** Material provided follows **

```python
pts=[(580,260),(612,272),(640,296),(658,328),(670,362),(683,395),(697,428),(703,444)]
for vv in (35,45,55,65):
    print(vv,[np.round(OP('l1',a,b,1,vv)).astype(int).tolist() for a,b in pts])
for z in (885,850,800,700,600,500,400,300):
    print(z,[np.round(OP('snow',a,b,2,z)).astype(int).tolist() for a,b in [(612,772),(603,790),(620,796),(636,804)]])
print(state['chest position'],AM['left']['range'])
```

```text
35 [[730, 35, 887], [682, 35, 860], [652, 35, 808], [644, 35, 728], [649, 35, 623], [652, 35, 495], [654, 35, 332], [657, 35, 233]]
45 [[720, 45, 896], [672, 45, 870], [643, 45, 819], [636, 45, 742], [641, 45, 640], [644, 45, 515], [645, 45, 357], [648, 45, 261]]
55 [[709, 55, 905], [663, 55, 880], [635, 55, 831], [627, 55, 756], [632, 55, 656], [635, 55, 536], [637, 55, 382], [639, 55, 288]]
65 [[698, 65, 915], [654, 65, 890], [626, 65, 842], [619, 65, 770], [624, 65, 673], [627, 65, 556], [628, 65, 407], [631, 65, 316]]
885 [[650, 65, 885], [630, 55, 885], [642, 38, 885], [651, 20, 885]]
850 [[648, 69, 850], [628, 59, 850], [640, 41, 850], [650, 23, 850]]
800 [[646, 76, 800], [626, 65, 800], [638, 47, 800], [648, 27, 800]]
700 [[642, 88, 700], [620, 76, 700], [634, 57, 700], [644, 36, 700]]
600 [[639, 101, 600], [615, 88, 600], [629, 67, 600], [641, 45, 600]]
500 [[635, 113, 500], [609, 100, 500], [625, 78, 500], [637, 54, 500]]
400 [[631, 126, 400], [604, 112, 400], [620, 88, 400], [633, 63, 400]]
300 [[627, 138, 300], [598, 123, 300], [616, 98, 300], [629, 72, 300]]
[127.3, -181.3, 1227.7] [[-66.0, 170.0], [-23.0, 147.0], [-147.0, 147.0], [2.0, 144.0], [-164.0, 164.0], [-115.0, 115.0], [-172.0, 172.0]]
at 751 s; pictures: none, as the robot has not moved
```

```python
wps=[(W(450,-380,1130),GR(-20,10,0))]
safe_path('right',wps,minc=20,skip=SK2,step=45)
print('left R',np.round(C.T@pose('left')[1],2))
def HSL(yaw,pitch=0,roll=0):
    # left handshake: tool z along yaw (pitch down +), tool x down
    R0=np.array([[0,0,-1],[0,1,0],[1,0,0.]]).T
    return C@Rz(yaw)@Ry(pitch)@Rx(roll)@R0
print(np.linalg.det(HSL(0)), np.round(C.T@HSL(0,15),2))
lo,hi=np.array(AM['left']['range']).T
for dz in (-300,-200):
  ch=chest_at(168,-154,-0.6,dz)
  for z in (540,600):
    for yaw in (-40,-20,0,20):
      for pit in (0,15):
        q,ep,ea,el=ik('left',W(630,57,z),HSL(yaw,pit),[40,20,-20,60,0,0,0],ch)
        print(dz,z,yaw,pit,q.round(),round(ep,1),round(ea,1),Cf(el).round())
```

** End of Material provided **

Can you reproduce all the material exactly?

```python
pts=[(580,260),(612,272),(640,296),(658,328),(670,362),(683,395),(697,428),(703,444)]
for vv in (35,45,55,65):
    print(vv,[np.round(OP('l1',a,b,1,vv)).astype(int).tolist() for a,b in pts])
for z in (885,850,800,700,600,500,400,300):
    print(z,[np.round(OP('snow',a,b,2,z)).astype(int).tolist() for a,b in [(612,772),(603,790),(620,796),(636,804)]])
print(state['chest position'],AM['left']['range'])
```

```text
35 [[730, 35, 887], [682, 35, 860], [652, 35, 808], [644, 35, 728], [649, 35, 623], [652, 35, 495], [654, 35, 332], [657, 35, 233]]
45 [[720, 45, 896], [672, 45, 870], [643, 45, 819], [636, 45, 742], [641, 45, 640], [644, 45, 515], [645, 45, 357], [648, 45, 261]]
55 [[709, 55, 905], [663, 55, 880], [635, 55, 831], [627, 55, 756], [632, 55, 656], [635, 55, 536], [637, 55, 382], [639, 55, 288]]
65 [[698, 65, 915], [654, 65, 890], [626, 65, 842], [619, 65, 770], [624, 65, 673], [627, 65, 556], [628, 65, 407], [631, 65, 316]]
885 [[650, 65, 885], [630, 55, 885], [642, 38, 885], [651, 20, 885]]
850 [[648, 69, 850], [628, 59, 850], [640, 41, 850], [650, 23, 850]]
800 [[646, 76, 800], [626, 65, 800], [638, 47, 800], [648, 27, 800]]
700 [[642, 88, 700], [620, 76, 700], [634, 57, 700], [644, 36, 700]]
600 [[639, 101, 600], [615, 88, 600], [629, 67, 600], [641, 45, 600]]
500 [[635, 113, 500], [609, 100, 500], [625, 78, 500], [637, 54, 500]]
400 [[631, 126, 400], [604, 112, 400], [620, 88, 400], [633, 63, 400]]
300 [[627, 138, 300], [598, 123, 300], [616, 98, 300], [629, 72, 300]]
[127.3, -181.3, 1227.7] [[-66.0, 170.0], [-23.0, 147.0], [-147.0, 147.0], [2.0, 144.0], [-164.0, 164.0], [-115.0, 115.0], [-172.0, 172.0]]
at 751 s; pictures: none, as the robot has not moved
```

```python
wps=[(W(450,-380,1130),GR(-20,10,0))]
safe_path('right',wps,minc=20,skip=SK2,step=45)
print('left R',np.round(C.T@pose('left')[1],2))
def HSL(yaw,pitch=0,roll=0):
    # left handshake: tool z along yaw (pitch down +), tool x down
    R0=np.array([[0,0,-1],[0,1,0],[1,0,0.]]).T
    return C@Rz(yaw)@Ry(pitch)@Rx(roll)@R0
print(np.linalg.det(HSL(0)), np.round(C.T@HSL(0,15),2))
lo,hi=np.array(AM['left']['range']).T
for dz in (-300,-200):
  ch=chest_at(168,-154,-0.6,dz)
  for z in (540,600):
    for yaw in (-40,-20,0,20):
      for pit in (0,15):
        q,ep,ea,el=ik('left',W(630,57,z),HSL(yaw,pit),[40,20,-20,60,0,0,0],ch)
        print(dz,z,yaw,pit,q.round(),round(ep,1),round(ea,1),Cf(el).round())
```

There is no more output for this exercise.